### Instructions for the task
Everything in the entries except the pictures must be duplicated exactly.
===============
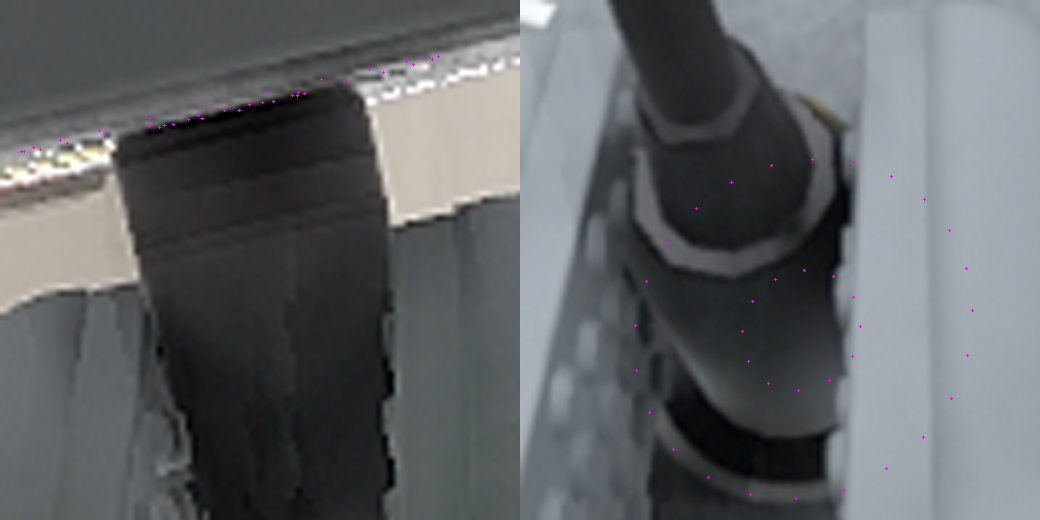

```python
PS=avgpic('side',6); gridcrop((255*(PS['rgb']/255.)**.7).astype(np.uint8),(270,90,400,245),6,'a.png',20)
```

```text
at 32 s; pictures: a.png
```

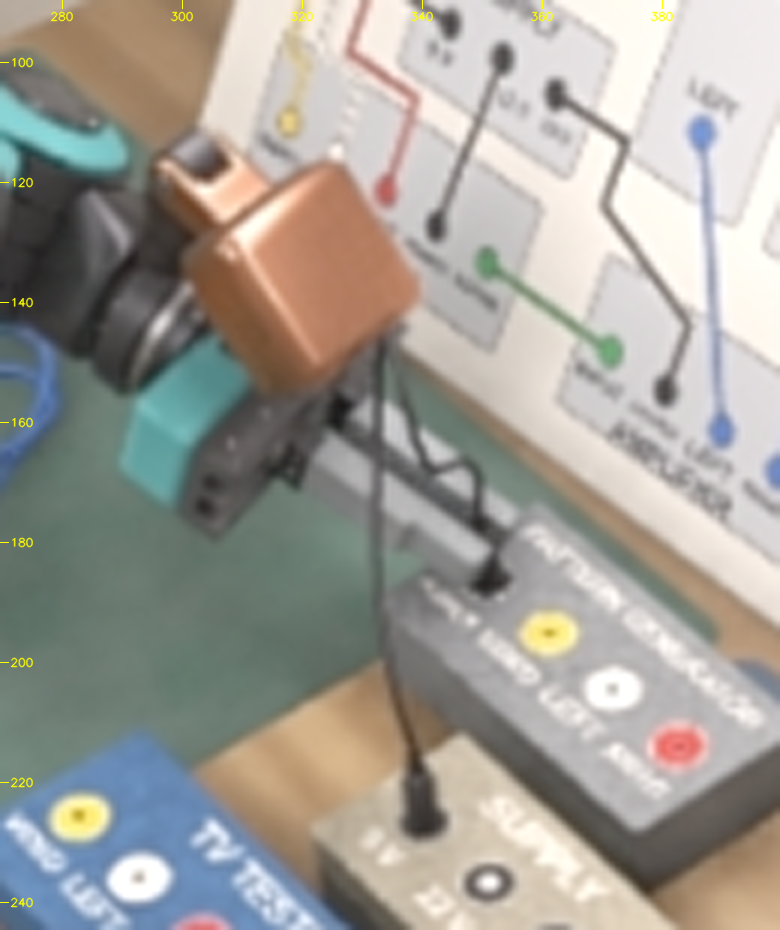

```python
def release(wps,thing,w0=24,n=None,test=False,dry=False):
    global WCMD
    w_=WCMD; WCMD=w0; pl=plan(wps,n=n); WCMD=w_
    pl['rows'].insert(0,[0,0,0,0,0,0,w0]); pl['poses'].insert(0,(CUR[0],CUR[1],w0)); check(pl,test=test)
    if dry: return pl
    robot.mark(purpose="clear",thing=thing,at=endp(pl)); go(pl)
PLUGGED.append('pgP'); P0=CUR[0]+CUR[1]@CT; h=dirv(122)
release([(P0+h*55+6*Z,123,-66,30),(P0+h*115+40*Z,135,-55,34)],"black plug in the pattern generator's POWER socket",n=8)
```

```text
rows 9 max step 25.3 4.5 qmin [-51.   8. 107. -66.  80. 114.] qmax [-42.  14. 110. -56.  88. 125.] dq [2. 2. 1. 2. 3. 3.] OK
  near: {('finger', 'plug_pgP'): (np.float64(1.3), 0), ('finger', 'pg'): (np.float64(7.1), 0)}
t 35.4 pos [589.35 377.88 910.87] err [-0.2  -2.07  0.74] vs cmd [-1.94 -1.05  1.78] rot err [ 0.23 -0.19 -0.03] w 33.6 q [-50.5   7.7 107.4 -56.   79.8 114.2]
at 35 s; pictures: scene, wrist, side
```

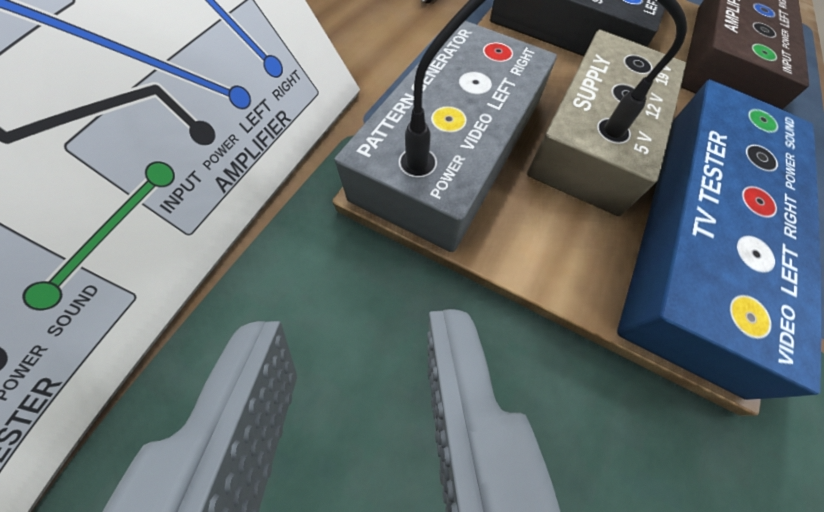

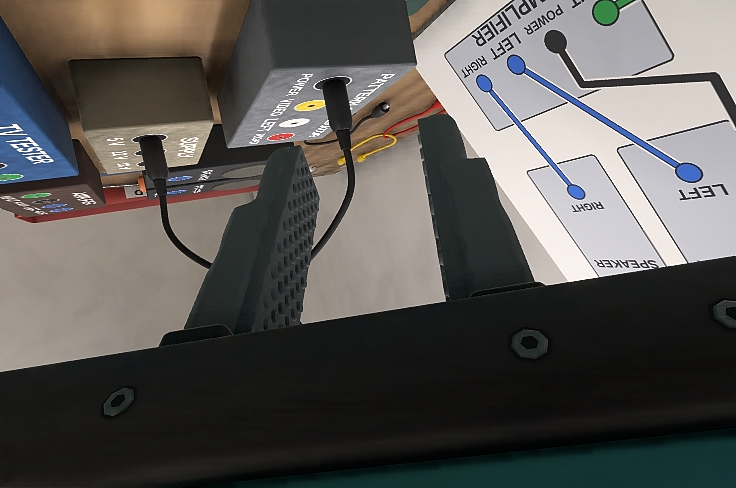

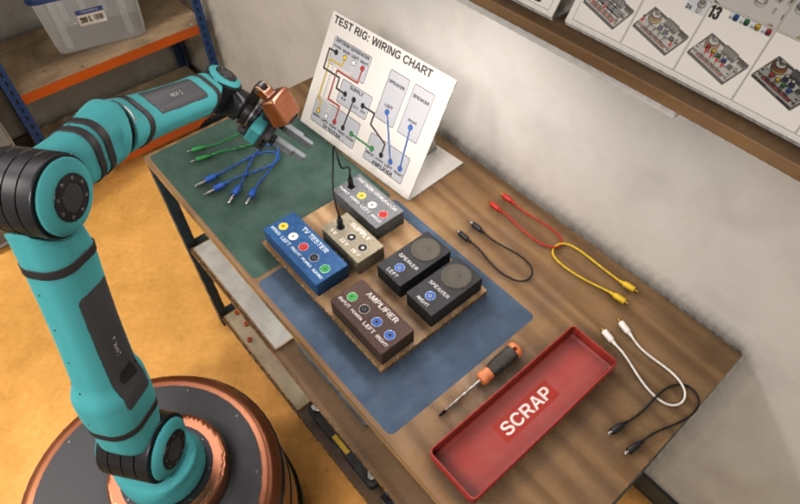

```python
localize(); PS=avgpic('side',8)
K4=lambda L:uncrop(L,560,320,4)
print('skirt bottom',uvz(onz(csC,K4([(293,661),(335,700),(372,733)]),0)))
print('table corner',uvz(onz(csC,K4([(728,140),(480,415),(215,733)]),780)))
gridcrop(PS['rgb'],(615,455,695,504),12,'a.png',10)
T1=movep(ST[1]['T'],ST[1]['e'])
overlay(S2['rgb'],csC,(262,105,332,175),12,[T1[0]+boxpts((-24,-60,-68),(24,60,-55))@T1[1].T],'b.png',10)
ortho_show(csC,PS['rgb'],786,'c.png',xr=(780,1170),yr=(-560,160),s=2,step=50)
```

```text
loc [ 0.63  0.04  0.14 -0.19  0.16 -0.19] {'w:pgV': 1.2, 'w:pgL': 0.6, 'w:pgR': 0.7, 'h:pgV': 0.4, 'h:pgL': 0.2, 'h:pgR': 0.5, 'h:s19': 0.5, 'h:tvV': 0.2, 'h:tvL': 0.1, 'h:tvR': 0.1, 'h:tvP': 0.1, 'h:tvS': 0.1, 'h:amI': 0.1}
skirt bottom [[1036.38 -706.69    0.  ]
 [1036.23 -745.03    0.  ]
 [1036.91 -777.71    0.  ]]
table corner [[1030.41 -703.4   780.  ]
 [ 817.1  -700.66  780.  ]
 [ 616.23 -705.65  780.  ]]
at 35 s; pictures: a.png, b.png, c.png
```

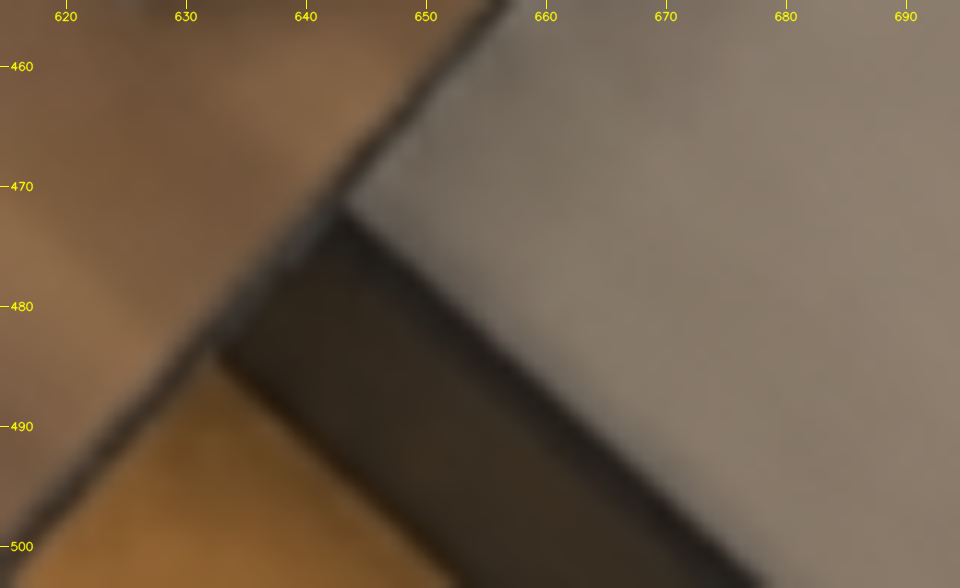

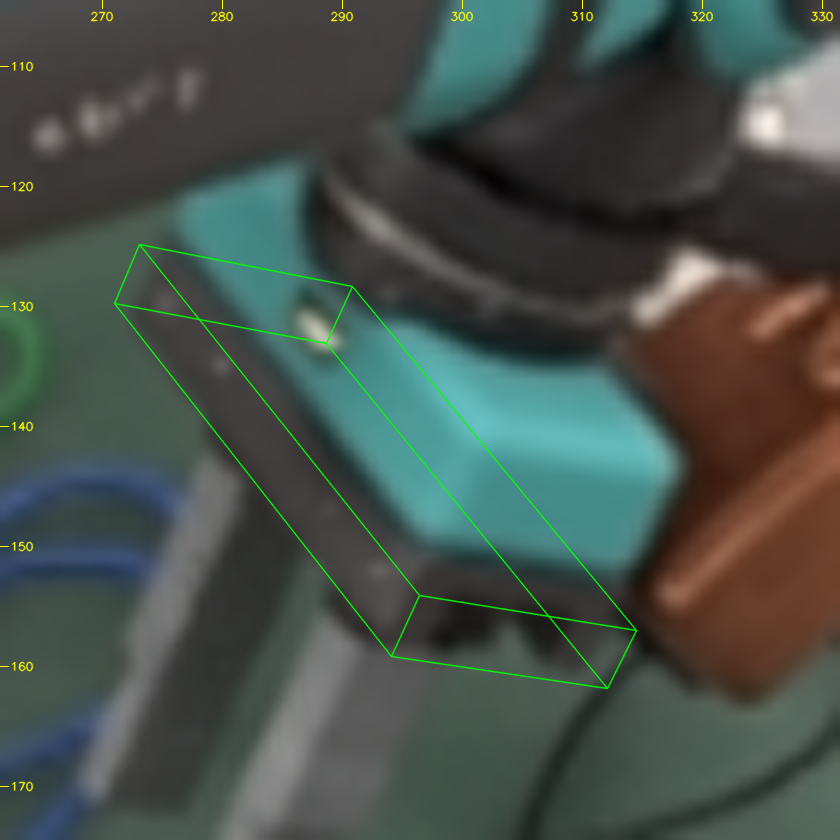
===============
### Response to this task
```python
PS=avgpic('side',6); gridcrop((255*(PS['rgb']/255.)**.7).astype(np.uint8),(270,90,400,245),6,'a.png',20)
```

```text
at 32 s; pictures: a.png
```


```python
def release(wps,thing,w0=24,n=None,test=False,dry=False):
    global WCMD
    w_=WCMD; WCMD=w0; pl=plan(wps,n=n); WCMD=w_
    pl['rows'].insert(0,[0,0,0,0,0,0,w0]); pl['poses'].insert(0,(CUR[0],CUR[1],w0)); check(pl,test=test)
    if dry: return pl
    robot.mark(purpose="clear",thing=thing,at=endp(pl)); go(pl)
PLUGGED.append('pgP'); P0=CUR[0]+CUR[1]@CT; h=dirv(122)
release([(P0+h*55+6*Z,123,-66,30),(P0+h*115+40*Z,135,-55,34)],"black plug in the pattern generator's POWER socket",n=8)
```

```text
rows 9 max step 25.3 4.5 qmin [-51.   8. 107. -66.  80. 114.] qmax [-42.  14. 110. -56.  88. 125.] dq [2. 2. 1. 2. 3. 3.] OK
  near: {('finger', 'plug_pgP'): (np.float64(1.3), 0), ('finger', 'pg'): (np.float64(7.1), 0)}
t 35.4 pos [589.35 377.88 910.87] err [-0.2  -2.07  0.74] vs cmd [-1.94 -1.05  1.78] rot err [ 0.23 -0.19 -0.03] w 33.6 q [-50.5   7.7 107.4 -56.   79.8 114.2]
at 35 s; pictures: scene, wrist, side
```




```python
localize(); PS=avgpic('side',8)
K4=lambda L:uncrop(L,560,320,4)
print('skirt bottom',uvz(onz(csC,K4([(293,661),(335,700),(372,733)]),0)))
print('table corner',uvz(onz(csC,K4([(728,140),(480,415),(215,733)]),780)))
gridcrop(PS['rgb'],(615,455,695,504),12,'a.png',10)
T1=movep(ST[1]['T'],ST[1]['e'])
overlay(S2['rgb'],csC,(262,105,332,175),12,[T1[0]+boxpts((-24,-60,-68),(24,60,-55))@T1[1].T],'b.png',10)
ortho_show(csC,PS['rgb'],786,'c.png',xr=(780,1170),yr=(-560,160),s=2,step=50)
```

```text
loc [ 0.63  0.04  0.14 -0.19  0.16 -0.19] {'w:pgV': 1.2, 'w:pgL': 0.6, 'w:pgR': 0.7, 'h:pgV': 0.4, 'h:pgL': 0.2, 'h:pgR': 0.5, 'h:s19': 0.5, 'h:tvV': 0.2, 'h:tvL': 0.1, 'h:tvR': 0.1, 'h:tvP': 0.1, 'h:tvS': 0.1, 'h:amI': 0.1}
skirt bottom [[1036.38 -706.69    0.  ]
 [1036.23 -745.03    0.  ]
 [1036.91 -777.71    0.  ]]
table corner [[1030.41 -703.4   780.  ]
 [ 817.1  -700.66  780.  ]
 [ 616.23 -705.65  780.  ]]
at 35 s; pictures: a.png, b.png, c.png
```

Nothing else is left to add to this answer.